Purpose To demonstrate a computationally efficient and theoretically artifact‐free method to calculate static field (B 0 ) inhomogeneity in a volume of interest induced by an arbitrary voxelated susceptibility distribution. Methods Our method computes B 0 by circular convolution between a zero‐filled susceptibility matrix and a shifted, voxel‐integrated dipolar field kernel on a grid of size N S +N T – 1 in each dimension, where N S and N T are the sizes of the susceptibility source and B 0 target grids, respectively. The computational resource requirement is independent of source‐target separation. The method, called generalized susceptibility voxel convolution, is demonstrated on three susceptibility models: an ellipsoid, MR‐compatible screws, and a dynamic human heartbeat model. Results B 0 in an ellipsoid calculated by generalized susceptibility voxel convolution matched an analytical solution nearly exactly.

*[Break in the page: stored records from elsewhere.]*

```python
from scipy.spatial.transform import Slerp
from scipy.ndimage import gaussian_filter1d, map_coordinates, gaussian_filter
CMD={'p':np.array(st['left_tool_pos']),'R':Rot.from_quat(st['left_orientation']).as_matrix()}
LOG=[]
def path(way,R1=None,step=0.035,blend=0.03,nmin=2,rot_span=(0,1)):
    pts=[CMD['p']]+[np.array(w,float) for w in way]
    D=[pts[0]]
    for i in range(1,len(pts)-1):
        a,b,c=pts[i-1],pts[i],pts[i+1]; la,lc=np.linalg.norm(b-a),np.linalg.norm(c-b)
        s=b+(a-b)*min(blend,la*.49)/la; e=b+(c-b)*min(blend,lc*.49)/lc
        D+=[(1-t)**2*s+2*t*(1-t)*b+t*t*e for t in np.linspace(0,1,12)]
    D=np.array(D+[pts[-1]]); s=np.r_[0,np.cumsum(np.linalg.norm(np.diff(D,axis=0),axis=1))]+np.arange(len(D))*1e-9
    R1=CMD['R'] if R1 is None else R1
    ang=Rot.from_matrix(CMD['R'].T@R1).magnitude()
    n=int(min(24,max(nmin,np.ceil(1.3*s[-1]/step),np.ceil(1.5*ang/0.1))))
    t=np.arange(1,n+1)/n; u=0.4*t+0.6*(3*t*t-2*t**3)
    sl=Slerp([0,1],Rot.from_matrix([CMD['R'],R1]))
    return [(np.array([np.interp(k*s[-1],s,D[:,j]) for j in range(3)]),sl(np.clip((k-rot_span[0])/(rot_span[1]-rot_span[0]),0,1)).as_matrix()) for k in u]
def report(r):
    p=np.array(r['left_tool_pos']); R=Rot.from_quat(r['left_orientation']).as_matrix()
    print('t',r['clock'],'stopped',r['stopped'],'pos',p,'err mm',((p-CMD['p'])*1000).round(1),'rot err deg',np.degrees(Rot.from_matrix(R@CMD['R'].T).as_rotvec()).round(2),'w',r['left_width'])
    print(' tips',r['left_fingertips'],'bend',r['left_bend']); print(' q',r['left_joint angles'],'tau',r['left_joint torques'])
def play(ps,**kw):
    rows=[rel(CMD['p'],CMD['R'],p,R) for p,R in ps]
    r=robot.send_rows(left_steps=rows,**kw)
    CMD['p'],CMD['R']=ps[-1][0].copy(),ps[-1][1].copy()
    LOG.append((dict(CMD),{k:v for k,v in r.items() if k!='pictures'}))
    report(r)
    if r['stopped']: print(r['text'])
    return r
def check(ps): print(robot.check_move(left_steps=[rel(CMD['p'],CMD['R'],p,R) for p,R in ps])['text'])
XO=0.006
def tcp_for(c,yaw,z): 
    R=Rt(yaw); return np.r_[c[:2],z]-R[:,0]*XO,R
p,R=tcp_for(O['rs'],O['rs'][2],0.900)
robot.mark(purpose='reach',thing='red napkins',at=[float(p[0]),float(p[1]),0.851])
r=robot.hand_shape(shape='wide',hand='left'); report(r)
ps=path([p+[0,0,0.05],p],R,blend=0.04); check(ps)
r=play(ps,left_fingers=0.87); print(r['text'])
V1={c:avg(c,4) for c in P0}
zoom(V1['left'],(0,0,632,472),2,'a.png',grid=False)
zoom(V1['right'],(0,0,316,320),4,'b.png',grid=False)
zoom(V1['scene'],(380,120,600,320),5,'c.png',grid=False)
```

The method also calculated screw‐induced B 0 in agreement with experimental data. Dynamic simulation demonstrated its computational efficiency for repeated B 0 calculations on time‐varying susceptibility. On the contrary, conventional and alias‐subtracted k‐space‐discretized Fourier convolution methods showed nonnegligible aliasing and Gibbs ringing artifacts in the tested models. Conclusion Generalized susceptibility voxel convolution can be a fast and reliable way to compute susceptibility‐induced B 0 when the susceptibility source is not colocated with the B 0 target volume of interest, as in modeling B 0 variations from motion and foreign objects.